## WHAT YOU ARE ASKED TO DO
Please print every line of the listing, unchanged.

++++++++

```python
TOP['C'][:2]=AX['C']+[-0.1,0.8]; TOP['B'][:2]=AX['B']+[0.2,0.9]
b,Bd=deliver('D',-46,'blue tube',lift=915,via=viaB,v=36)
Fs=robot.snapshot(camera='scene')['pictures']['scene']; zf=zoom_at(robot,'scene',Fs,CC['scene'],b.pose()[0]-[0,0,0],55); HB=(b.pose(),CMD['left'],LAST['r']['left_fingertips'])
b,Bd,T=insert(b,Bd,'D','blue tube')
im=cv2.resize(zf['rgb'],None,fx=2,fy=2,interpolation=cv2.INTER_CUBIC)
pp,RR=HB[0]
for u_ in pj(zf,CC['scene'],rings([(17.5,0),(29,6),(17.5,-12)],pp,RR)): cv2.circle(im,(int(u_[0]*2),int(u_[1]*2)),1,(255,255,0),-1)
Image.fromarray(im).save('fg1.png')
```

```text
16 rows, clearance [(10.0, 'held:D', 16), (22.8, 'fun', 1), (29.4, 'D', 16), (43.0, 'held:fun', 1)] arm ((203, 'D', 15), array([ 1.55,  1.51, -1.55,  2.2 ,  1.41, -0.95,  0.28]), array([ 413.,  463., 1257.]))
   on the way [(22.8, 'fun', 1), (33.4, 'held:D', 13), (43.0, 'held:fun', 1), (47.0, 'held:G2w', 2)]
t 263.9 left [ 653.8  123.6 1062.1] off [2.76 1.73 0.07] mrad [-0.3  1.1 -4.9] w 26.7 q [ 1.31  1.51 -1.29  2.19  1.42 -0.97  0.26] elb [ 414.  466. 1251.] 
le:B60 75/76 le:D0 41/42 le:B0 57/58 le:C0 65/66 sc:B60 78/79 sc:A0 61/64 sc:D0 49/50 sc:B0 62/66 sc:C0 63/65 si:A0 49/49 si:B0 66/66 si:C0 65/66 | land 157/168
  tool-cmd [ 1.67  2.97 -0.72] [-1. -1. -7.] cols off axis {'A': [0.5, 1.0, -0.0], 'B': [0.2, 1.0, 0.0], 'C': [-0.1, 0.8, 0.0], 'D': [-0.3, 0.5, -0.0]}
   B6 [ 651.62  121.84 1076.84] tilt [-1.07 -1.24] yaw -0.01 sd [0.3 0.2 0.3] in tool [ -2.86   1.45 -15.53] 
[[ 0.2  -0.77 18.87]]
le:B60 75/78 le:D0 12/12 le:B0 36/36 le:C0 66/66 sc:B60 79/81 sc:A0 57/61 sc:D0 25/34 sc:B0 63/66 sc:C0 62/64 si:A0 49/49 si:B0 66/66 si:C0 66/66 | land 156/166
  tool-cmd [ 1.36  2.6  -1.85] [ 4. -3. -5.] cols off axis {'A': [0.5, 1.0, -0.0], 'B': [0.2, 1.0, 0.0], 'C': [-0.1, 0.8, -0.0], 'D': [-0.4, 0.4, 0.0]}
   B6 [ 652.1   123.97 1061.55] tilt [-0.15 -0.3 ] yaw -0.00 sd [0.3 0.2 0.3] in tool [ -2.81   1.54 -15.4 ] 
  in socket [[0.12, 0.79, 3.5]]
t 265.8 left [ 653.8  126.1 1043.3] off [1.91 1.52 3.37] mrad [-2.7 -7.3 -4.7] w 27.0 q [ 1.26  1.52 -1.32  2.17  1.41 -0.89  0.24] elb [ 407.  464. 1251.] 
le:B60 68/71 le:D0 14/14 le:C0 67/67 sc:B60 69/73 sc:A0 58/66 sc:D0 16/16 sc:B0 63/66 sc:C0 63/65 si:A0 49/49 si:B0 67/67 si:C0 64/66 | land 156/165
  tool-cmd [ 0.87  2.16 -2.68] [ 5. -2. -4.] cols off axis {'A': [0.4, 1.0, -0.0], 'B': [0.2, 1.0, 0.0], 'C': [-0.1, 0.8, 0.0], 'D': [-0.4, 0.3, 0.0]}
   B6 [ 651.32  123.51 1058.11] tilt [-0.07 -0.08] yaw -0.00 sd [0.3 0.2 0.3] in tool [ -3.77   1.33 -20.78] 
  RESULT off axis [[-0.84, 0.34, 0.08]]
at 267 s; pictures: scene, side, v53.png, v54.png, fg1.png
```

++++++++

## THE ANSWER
```python
TOP['C'][:2]=AX['C']+[-0.1,0.8]; TOP['B'][:2]=AX['B']+[0.2,0.9]
b,Bd=deliver('D',-46,'blue tube',lift=915,via=viaB,v=36)
Fs=robot.snapshot(camera='scene')['pictures']['scene']; zf=zoom_at(robot,'scene',Fs,CC['scene'],b.pose()[0]-[0,0,0],55); HB=(b.pose(),CMD['left'],LAST['r']['left_fingertips'])
b,Bd,T=insert(b,Bd,'D','blue tube')
im=cv2.resize(zf['rgb'],None,fx=2,fy=2,interpolation=cv2.INTER_CUBIC)
pp,RR=HB[0]
for u_ in pj(zf,CC['scene'],rings([(17.5,0),(29,6),(17.5,-12)],pp,RR)): cv2.circle(im,(int(u_[0]*2),int(u_[1]*2)),1,(255,255,0),-1)
Image.fromarray(im).save('fg1.png')
```

```text
16 rows, clearance [(10.0, 'held:D', 16), (22.8, 'fun', 1), (29.4, 'D', 16), (43.0, 'held:fun', 1)] arm ((203, 'D', 15), array([ 1.55,  1.51, -1.55,  2.2 ,  1.41, -0.95,  0.28]), array([ 413.,  463., 1257.]))
   on the way [(22.8, 'fun', 1), (33.4, 'held:D', 13), (43.0, 'held:fun', 1), (47.0, 'held:G2w', 2)]
t 263.9 left [ 653.8  123.6 1062.1] off [2.76 1.73 0.07] mrad [-0.3  1.1 -4.9] w 26.7 q [ 1.31  1.51 -1.29  2.19  1.42 -0.97  0.26] elb [ 414.  466. 1251.] 
le:B60 75/76 le:D0 41/42 le:B0 57/58 le:C0 65/66 sc:B60 78/79 sc:A0 61/64 sc:D0 49/50 sc:B0 62/66 sc:C0 63/65 si:A0 49/49 si:B0 66/66 si:C0 65/66 | land 157/168
  tool-cmd [ 1.67  2.97 -0.72] [-1. -1. -7.] cols off axis {'A': [0.5, 1.0, -0.0], 'B': [0.2, 1.0, 0.0], 'C': [-0.1, 0.8, 0.0], 'D': [-0.3, 0.5, -0.0]}
   B6 [ 651.62  121.84 1076.84] tilt [-1.07 -1.24] yaw -0.01 sd [0.3 0.2 0.3] in tool [ -2.86   1.45 -15.53] 
[[ 0.2  -0.77 18.87]]
le:B60 75/78 le:D0 12/12 le:B0 36/36 le:C0 66/66 sc:B60 79/81 sc:A0 57/61 sc:D0 25/34 sc:B0 63/66 sc:C0 62/64 si:A0 49/49 si:B0 66/66 si:C0 66/66 | land 156/166
  tool-cmd [ 1.36  2.6  -1.85] [ 4. -3. -5.] cols off axis {'A': [0.5, 1.0, -0.0], 'B': [0.2, 1.0, 0.0], 'C': [-0.1, 0.8, -0.0], 'D': [-0.4, 0.4, 0.0]}
   B6 [ 652.1   123.97 1061.55] tilt [-0.15 -0.3 ] yaw -0.00 sd [0.3 0.2 0.3] in tool [ -2.81   1.54 -15.4 ] 
  in socket [[0.12, 0.79, 3.5]]
t 265.8 left [ 653.8  126.1 1043.3] off [1.91 1.52 3.37] mrad [-2.7 -7.3 -4.7] w 27.0 q [ 1.26  1.52 -1.32  2.17  1.41 -0.89  0.24] elb [ 407.  464. 1251.] 
le:B60 68/71 le:D0 14/14 le:C0 67/67 sc:B60 69/73 sc:A0 58/66 sc:D0 16/16 sc:B0 63/66 sc:C0 63/65 si:A0 49/49 si:B0 67/67 si:C0 64/66 | land 156/165
  tool-cmd [ 0.87  2.16 -2.68] [ 5. -2. -4.] cols off axis {'A': [0.4, 1.0, -0.0], 'B': [0.2, 1.0, 0.0], 'C': [-0.1, 0.8, 0.0], 'D': [-0.4, 0.3, 0.0]}
   B6 [ 651.32  123.51 1058.11] tilt [-0.07 -0.08] yaw -0.00 sd [0.3 0.2 0.3] in tool [ -3.77   1.33 -20.78] 
  RESULT off axis [[-0.84, 0.34, 0.08]]
at 267 s; pictures: scene, side, v53.png, v54.png, fg1.png
```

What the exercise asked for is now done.